After prolonged internal debate, Yale ruled that to qualify to use the university's name, a college publication must give undergraduates editorial control. Navrozov sued to forestall enforcement of the rule. Taking his side was another, even more conservative Yale journal, the Free Press (circ. 10,000), a newspaper that was launched Oct. 4.
Whatever the merits of the Lit's case, Navrozov is unusual among the new campus crusaders. Hardly any come from families of even modest literary celebrity or deep political involvements. (One notable exception: Yale Free Press Publisher Charles Bork is the son of U.S. Appeals Court Judge Robert Bork, who, as President Nixon's acting Attorney General, fired Watergate Special Prosecutor Archibald Cox during the Saturday Night Massacre.) Most of the right-wing student editors are white, male, middle-class products of suburbia; some receive financial aid, although their papers generally oppose federal loan programs.
So far, the campus impact of the conservative publications is hard to measure. They have not usually competed with established student papers for paid circulation; instead, most of the conservative journals are given away free to undergraduates. Despite selling ads, the papers rely on donations and on subscriptions from conservative alumni, who seek a vehicle to challenge university policies that they deem liberal.

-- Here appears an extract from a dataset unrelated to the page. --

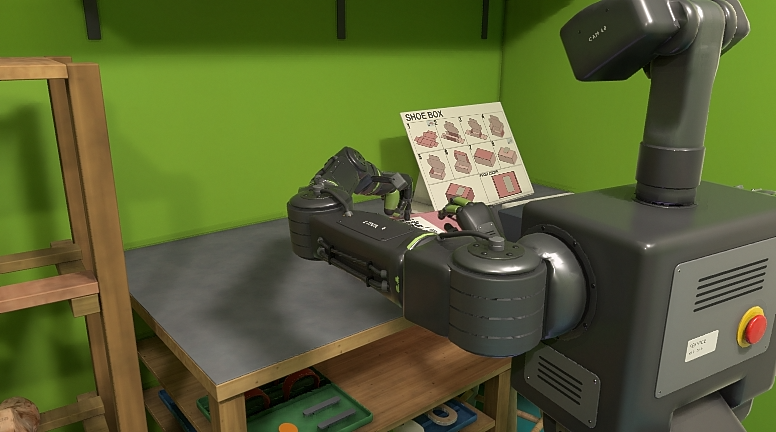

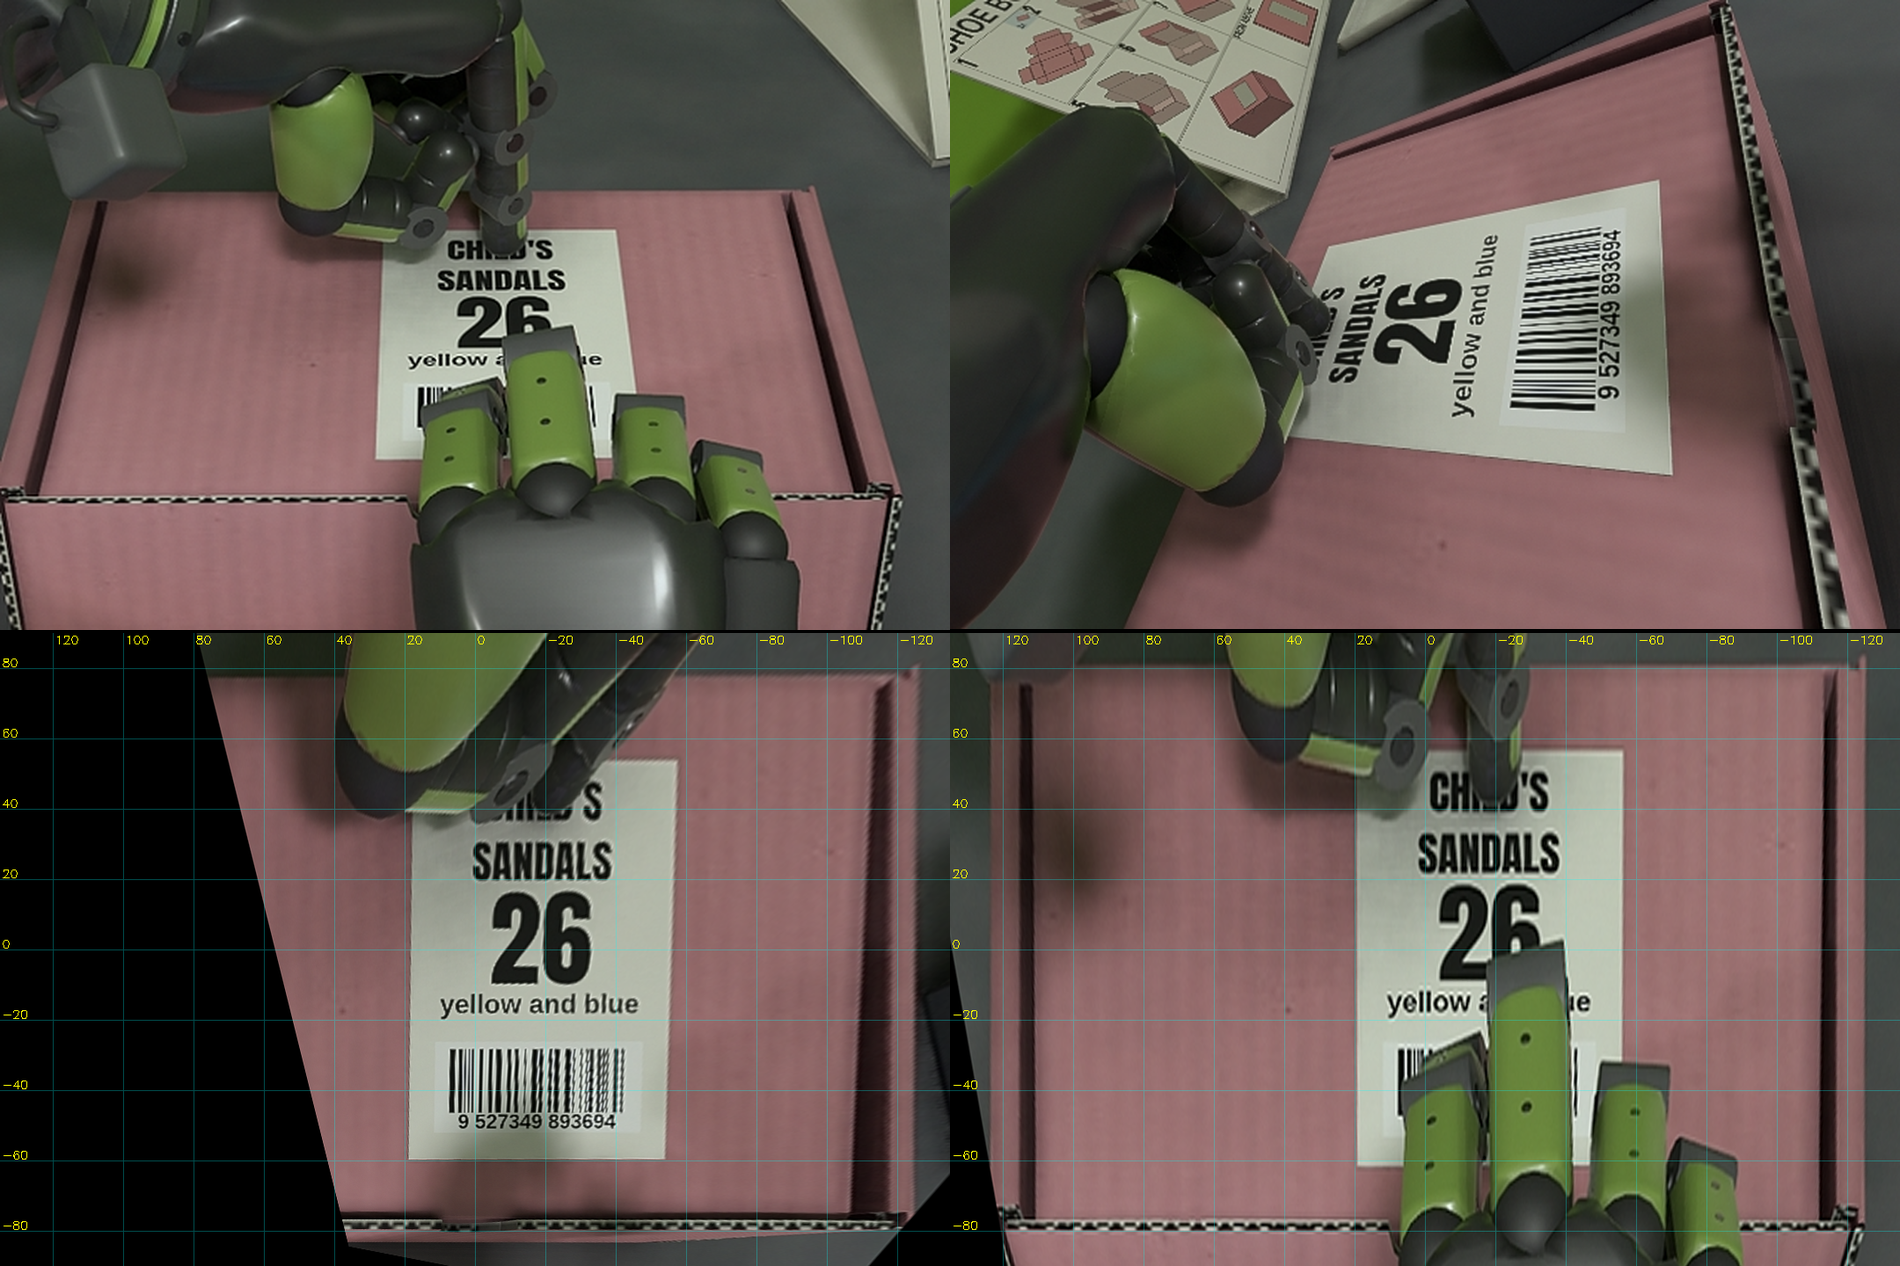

The conservatives' victories to date have been modest. When a group of antiabortion students were refused the auspices of Princeton's women's center, the Madison Report helped lead a successful protest on their behalf. At Dartmouth, Editor Cattan cites having persuaded the college to keep the school's post office open on Saturdays. In its 13th anniversary issue in September, Wisconsin's Badger Herald self-effacingly noted its achievements in getting the university to install more pencil sharpeners and a more accessible supply of toilet paper.